You can’t be too careful with laser lights, coffee pods
Today’s question:
I’m sure you’ve seen neighborhood homes with outdoor Christmas light displays, now with the ubiquitous laser projectors. Many are misdirected onto a neighbor’s house or the driveway or up in the air. We know it is imprudent to point a laser at an aircraft. Are the many lasers during the holiday season
an issue for pilots?
Those things are hideous, aren’t they? The laser light displays, not the pilots. They’re tacky.
On the bright side, they haven’t brought down any airplanes yet.
The Federal Aviation Administration put out a warning in November that said if such laser light displays are improperly installed and allowed to point into the sky they could pose a risk to pilots, just like those laser pointers some idiots persist on shining into the sky.

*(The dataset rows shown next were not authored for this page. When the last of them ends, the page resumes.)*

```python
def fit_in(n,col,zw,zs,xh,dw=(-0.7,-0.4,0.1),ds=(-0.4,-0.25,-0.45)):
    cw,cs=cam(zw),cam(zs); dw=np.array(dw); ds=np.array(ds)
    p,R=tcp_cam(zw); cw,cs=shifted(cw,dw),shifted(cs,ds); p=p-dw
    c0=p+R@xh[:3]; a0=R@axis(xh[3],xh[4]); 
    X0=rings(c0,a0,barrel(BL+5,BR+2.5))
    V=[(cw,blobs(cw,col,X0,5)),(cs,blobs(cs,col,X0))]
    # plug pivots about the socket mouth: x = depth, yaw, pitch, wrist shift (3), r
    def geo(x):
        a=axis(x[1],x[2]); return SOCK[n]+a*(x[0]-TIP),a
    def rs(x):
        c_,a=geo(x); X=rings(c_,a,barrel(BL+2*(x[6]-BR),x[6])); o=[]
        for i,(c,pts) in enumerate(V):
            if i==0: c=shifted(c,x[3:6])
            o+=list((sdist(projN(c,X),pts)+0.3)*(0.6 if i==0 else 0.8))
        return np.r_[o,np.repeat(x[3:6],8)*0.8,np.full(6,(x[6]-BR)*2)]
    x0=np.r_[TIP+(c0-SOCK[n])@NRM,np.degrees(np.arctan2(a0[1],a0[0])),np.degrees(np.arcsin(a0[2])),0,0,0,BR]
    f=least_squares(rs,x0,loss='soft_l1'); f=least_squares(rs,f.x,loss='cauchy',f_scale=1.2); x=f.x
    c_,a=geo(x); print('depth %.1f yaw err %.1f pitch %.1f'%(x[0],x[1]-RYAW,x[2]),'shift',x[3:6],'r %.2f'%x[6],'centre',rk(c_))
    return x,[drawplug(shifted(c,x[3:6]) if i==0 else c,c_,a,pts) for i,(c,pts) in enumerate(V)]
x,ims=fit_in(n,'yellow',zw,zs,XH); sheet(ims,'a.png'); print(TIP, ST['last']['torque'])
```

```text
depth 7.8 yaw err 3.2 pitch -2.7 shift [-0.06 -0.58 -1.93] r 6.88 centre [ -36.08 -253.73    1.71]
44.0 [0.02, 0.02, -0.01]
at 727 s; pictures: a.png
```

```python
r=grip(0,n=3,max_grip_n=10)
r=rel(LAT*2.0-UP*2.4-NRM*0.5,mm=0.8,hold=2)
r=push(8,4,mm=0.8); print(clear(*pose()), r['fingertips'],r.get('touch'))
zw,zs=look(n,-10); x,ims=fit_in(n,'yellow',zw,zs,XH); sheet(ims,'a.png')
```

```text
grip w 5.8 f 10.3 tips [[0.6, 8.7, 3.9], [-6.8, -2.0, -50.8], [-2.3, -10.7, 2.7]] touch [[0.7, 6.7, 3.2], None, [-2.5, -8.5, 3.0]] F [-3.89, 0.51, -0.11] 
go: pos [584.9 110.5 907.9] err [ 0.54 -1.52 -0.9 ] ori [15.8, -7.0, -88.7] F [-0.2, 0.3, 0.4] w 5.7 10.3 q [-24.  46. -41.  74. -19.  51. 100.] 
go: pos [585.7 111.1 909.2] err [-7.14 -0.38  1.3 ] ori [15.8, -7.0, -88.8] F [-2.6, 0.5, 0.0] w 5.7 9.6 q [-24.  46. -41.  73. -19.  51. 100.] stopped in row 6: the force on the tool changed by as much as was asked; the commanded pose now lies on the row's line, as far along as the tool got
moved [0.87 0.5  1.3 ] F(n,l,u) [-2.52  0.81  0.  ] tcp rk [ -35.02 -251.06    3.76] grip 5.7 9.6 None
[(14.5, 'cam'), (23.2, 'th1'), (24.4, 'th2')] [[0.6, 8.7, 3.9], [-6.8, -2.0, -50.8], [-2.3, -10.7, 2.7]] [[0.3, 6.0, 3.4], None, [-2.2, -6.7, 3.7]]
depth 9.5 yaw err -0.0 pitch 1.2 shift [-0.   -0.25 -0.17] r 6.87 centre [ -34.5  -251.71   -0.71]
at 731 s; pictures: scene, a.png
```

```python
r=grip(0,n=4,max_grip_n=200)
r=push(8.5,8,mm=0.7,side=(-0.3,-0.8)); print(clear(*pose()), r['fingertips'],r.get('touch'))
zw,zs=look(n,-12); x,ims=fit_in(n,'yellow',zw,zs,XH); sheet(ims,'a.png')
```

Although I do have to say my cats are wildly entertained by the laser toy I got
for them. They just can’t for the life of them figure out that sucker. Are those single-use coffee pods recyclable?
You can check, but I bet you won’t find a recycling symbol on your coffee pod.
There are a few brands of pods that can be recycled and supposedly more are coming.
But the majority of coffee pods are 95 percent made of a composite plastic that is not recyclable.
And one thing I read said about 10 billion of them are dumped in North American
landfills every year. That sounds like a lot, and if it’s true it surely isn’t a good thing.
After hosting my North Dakota inlaws for Christmas I need to know why the bathroom is sometimes referred to as the “biffy.”
It is a term native to the upper Midwest and parts of Canada. It is believed to be a form of “privy” or possibly “bivouac,” a temporary encampment.